Productores denuncian especulación de diésel como principal obstáculo en la campaña de invierno

La especulación con el diésel se ha convertido en el mayor problema para los pequeños productores durante la actual campaña de invierno 2025, denunció Demetrio Pérez, presidente de la Cámara Agropecuaria de Pequeños Productores del Oriente (CAPPO), quien elevó su voz de protesta ante el deficiente abastecimiento de combustible en la siembra de soya en todas las zonas productivas del departamento de Santa Cruz.

Según Pérez, los pequeños productores —a quienes representa— se encuentran en un estado de emergencia por la falta de diésel para realizar sus labores agrícolas, situación que contrasta con la de los grandes productores, que acceden al carburante a precios distintos. La protesta del dirigente se centra en el manejo de las tarjetas B-SISA, emitidas por la Agencia Nacional de Hidrocarburos (ANH) para controlar el suministro de combustibles a nivel nacional.

“Lo que ha influido en este mal abastecimiento de diésel es la emisión indiscriminada de tarjetas B-SISA mediante contratos a pequeños y medianos productores en función de sus parcelas. Muchas de estas tarjetas fueron adquiridas por personas que no necesitan el combustible y que ahora se dedican a la especulación y al agio, encareciendo y restringiendo la oferta”, denunció Pérez.

El dirigente explicó que numerosas personas que no son productores hacen filas para obtener diésel, afectando a quienes realmente lo requieren para su trabajo agrícola. Este escenario ha provocado un fuerte perjuicio en la campaña de invierno en las zonas Norte y Este de Santa Cruz, donde la disposición oportuna de combustible ha sido insuficiente.

“La otorgación de estas tarjetas se hizo a diestra y siniestra. Lo advertimos en reuniones, pero las autoridades hicieron oídos sordos. Incluso nos bloquearon las tarjetas B-SISA que teníamos para tractores, que nos permitían acceder a 120 litros de manera transparente.
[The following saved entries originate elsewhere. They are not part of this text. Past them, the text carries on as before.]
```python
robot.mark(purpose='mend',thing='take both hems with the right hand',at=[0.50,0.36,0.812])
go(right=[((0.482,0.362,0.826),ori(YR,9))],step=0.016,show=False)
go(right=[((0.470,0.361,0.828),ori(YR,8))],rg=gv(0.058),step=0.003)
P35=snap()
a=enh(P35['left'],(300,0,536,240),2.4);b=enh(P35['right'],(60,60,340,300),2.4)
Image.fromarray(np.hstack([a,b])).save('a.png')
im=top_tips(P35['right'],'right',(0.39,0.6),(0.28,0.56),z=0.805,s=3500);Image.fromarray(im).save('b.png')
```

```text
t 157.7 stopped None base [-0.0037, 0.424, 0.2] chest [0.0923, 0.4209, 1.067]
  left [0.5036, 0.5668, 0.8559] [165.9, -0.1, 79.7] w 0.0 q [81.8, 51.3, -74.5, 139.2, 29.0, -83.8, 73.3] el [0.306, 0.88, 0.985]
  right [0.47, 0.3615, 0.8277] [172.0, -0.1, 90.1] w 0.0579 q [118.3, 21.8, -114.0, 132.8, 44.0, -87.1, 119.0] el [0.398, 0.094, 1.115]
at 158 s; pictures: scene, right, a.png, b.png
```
No se puede entregar combustible sin documentos que garanticen su uso legítimo”, reclamó.

Pérez también subrayó que estos documentos no deben ser alquilados ni transferidos en compra-venta, ya que el único responsable de la tarjeta debe ser el propietario legítimo de la maquinaria. “Si se permite que otro, como un empleado, tenga acceso, corre el riesgo de apropiarse de la máquina y procesar al dueño legítimo. Por eso, solo el propietario puede obtener la tarjeta B-SISA”, explicó.

Asimismo, lamentó que la ANH y Sustancias Controladas se hayan convertido en simples recaudadores, pues las tarjetas incluso generan costos adicionales para poder ser obtenidas. “Creo que debe realizarse una auditoría a la ANH y a Sustancias Controladas porque han pervertido este sistema, funcionando como si fueran Impuestos Internos”, apuntó.

El dirigente detalló que para acceder a una tarjeta B-SISA el productor debe presentar documentos como el Régimen Agropecuario Unificado (RAU), además de un contrato de alquiler o título de propiedad. Con ello, se habilita un cupo de entre 6.000 y 7.000 litros de diésel para un terreno de 30 hectáreas. Sin embargo, denunció que los especuladores acumulan tarjetas “como si fueran naipes de casino”, lo que obliga a los pequeños productores a comprar diésel en el mercado negro a precios de 8 a 10 bolivianos por litro.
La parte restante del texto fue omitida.